It hurts so much that my heart ache.
Why is it happening this way? I am coming close to what I have dream of but I am being melancholy about it. Where is the enthusiastic iDa?
I don’t fancy goodbyes. I hate farewell.
But what is there left if i stay? I will suffer more, will I?
I will be in the waiting-mode. Wondering what & why. I hate to say, ‘I should have done this’ in the future. But at the same time, I hate to say ‘I hate myself for losing this’.
Only if the said doesn’t appear in my life. But at the same time, I cherished the tad moments invested for the past few months.
Argh. life is unfair. How am I going to go around about it? I want both. I am greedy.

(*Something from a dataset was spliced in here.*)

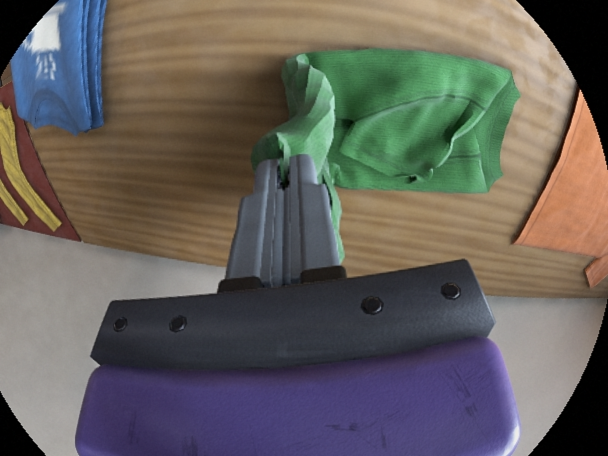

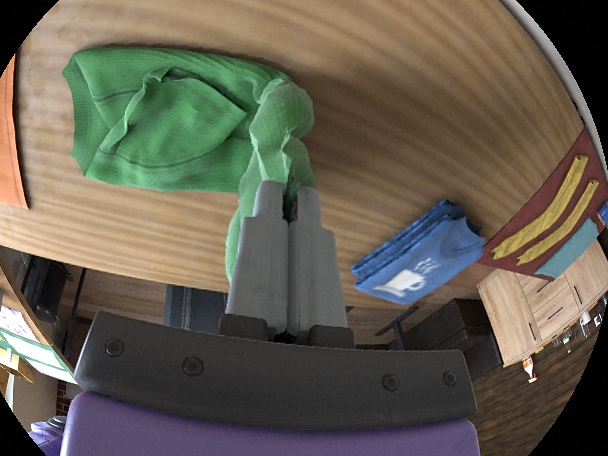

I want both.
I’ve been wishful thinking of both but why does it has to come at the same time?
I hate to choose.
So I am wishing/praying hard that both will come to me. The one I leave behind will find/come to me when I’m pursuing the other. amen.
On the other note, the official Project/Study hand-over will be at 3 pm today. I am still trying to draft additional information letter for one of my EIA project. heh. So much of being too dedicative aye?
Today would be my last day visit to Core Fitness too. Ah I am soooooo going to miss everyone there! *cries*
… and I have yet to pack my stuff to Penang. Blame it on procrastination habit I pick up from here. ha,ha.
p/s : Remember what I said to the great one before moving back to KK? I said, good night. Not good bye.
This time, I neither said good-bye nor good night. hmmm.